Слух о сватовстве к Анисии быстро по селу распространился, прослышал об этом и Фрол, они с отцом хоть в стрелецкой слободе возле крепости жили, а в село ходили постоянно: то в лавку, то еще по какой нужде. Фрол в расстройстве высказал обиду свою отцу, что не может он взять в жены Анисию, а вынужден будет жениться на какой-нибудь старой деве без приданого. Онисим разозлился на сына, отстегал плеткой Фрола за дерзость, а самого озлобило, что не скопил денег на стрелецкой службе. Решил он не дать Никифору дочь за заволжского парня замуж выдать. Пошел Онисим с поклоном к приказчику Феропонту, а его народ не любил, дружить ему было не с кем да и незачем, если он над всеми поставлен. Поэтому он со стрелецким ярыжкой Онисимом дружбу и водил. Приказчик Феропонт отвечал за сбор податей, значит, у него в руках власть денег: кто вовремя не уплатит, так с того он может и шкуру содрать. Онисим при остроге на Оленьей горе служил стрелецким ярыжкой, крепость хоть и старая была, но пустовала редко, кого-нибудь обязательно посадят, а в основном острог служил пересыльной тюрьмой. Дорога с Нижнего Новгорода на Казань вела прямо через крепость. Забьют острог ссыльными на ночлег, утром дальше погонят или на берег на судно и в низовья Волги отправят. Все бы вроде у Онисима было ничего, какая-никакая, а все же власть есть, ярыжка стрелецким начальникам служит, за всеми слушает, ухо востро держит, может про кого и лишнее сказать, да и про приказчика Феропонта тоже, коли захочет. Только вот беда, в отличие от приказчика, денег у ярыжки не было совсем, то казна мизерное жалование забудет прислать, а пришлет, так у стрелецких начальников в руках застрянет: «Сам своим огородом кормись», – говорили они Онисиму. «А много ли огородом прокормишься, все же служивый я, так казна и должна содержать», – размышлял в ответ ярыжка Онисим.

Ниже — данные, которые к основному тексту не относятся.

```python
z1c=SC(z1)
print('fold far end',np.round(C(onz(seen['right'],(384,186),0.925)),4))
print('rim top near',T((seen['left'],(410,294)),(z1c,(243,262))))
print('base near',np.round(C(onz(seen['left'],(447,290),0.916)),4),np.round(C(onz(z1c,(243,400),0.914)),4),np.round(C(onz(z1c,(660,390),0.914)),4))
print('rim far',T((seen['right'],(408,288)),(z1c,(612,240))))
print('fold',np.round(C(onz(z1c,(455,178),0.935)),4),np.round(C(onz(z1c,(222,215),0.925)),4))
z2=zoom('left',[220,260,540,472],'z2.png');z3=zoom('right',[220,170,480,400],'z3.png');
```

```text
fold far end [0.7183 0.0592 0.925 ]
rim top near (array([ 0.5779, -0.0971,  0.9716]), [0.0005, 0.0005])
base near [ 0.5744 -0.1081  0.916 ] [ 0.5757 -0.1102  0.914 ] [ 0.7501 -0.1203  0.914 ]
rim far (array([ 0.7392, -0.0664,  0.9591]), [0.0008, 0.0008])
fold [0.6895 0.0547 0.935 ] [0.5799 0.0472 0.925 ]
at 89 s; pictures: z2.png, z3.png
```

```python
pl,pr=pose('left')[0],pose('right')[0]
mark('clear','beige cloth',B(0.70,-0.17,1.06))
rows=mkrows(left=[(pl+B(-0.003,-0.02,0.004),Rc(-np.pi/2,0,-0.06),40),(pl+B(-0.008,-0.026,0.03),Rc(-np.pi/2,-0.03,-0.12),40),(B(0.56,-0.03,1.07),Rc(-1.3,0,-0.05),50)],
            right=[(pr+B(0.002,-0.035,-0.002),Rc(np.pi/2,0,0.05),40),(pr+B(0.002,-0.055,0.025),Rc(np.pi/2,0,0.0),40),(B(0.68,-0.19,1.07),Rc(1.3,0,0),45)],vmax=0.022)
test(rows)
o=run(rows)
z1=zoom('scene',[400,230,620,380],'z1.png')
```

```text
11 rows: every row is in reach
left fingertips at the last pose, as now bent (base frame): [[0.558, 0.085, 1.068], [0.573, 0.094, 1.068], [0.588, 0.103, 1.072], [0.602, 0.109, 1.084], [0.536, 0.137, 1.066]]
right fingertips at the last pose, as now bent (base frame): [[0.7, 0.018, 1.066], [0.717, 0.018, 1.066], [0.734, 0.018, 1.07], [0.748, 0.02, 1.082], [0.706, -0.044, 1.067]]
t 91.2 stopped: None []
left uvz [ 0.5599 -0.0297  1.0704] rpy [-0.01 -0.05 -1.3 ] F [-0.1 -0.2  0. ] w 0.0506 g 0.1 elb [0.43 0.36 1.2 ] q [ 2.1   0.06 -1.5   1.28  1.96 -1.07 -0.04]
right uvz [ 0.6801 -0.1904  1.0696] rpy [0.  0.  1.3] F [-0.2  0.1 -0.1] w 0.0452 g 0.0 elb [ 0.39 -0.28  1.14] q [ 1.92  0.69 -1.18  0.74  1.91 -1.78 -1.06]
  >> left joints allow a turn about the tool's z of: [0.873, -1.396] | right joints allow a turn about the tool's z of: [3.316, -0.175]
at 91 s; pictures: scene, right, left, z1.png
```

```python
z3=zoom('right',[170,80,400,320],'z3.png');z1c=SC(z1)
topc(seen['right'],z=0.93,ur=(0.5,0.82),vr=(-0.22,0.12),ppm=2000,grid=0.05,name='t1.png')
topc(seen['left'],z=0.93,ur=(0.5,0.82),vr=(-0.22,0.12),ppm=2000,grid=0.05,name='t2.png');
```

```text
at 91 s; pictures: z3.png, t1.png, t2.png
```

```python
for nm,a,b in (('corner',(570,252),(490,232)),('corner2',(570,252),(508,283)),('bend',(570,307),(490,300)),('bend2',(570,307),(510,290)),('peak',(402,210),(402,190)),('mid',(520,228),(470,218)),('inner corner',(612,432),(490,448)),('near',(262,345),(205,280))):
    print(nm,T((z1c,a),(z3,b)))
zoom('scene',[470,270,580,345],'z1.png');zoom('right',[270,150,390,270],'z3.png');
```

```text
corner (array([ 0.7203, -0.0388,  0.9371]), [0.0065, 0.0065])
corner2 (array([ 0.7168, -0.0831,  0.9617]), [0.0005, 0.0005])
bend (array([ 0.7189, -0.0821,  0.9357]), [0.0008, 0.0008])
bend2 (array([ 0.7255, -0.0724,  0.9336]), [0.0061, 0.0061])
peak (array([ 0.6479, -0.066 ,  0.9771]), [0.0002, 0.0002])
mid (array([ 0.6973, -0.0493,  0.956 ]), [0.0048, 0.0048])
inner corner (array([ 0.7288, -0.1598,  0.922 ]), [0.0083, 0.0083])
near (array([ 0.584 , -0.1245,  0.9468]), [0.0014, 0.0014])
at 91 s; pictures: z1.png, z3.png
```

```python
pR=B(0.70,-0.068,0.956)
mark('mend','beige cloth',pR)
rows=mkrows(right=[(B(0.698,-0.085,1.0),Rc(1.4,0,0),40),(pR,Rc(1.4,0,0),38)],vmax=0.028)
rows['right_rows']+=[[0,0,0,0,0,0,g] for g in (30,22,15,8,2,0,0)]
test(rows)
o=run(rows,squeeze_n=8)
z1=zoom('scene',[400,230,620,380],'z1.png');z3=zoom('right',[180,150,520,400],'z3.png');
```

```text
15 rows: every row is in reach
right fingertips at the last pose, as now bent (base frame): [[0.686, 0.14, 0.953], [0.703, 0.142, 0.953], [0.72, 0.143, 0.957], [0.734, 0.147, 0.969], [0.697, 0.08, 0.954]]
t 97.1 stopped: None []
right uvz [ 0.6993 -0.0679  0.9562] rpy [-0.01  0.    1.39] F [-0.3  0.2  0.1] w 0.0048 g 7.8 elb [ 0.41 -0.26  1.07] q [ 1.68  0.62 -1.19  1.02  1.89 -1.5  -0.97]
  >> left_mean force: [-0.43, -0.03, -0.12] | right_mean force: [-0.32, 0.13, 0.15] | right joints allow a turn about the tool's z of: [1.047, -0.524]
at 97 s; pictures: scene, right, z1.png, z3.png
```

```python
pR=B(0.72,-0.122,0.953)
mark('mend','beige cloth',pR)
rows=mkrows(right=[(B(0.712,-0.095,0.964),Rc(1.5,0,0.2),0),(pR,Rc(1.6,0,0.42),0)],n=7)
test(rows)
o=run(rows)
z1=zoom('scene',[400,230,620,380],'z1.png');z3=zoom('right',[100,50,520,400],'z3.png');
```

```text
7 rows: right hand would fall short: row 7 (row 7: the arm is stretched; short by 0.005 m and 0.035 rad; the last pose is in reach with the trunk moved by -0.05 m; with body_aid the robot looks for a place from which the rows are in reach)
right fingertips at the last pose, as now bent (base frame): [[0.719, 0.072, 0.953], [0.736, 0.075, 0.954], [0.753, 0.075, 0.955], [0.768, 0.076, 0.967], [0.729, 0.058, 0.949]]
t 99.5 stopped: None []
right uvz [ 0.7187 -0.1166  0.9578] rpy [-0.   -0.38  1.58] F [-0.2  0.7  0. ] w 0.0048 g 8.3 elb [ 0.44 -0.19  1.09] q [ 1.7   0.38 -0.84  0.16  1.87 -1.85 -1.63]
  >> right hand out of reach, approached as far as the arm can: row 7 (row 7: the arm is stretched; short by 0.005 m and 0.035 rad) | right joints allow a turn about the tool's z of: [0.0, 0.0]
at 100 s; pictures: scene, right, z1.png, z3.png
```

Сговорился Онисим с Ферепонтом, и пошли они к Никифору пугать его.

– Девку замуж за чужака отдаешь, местных молодцов тебе не хватает, вон Фролка парень хоть куда, – говорил Феропонт.

Никифор холопом был, но имуществом крепкий мужик: имел свой промысел, все подати до копеечки платил, и выкупную за дочь сам мог заплатить. А в сватовство обсудили, сговорились, что купец Тихон выплатит все, что понадобится за Анисью. Никифор в ответ им молвит:

– Слово христианское я дал, за Тихона сына дочь отдать.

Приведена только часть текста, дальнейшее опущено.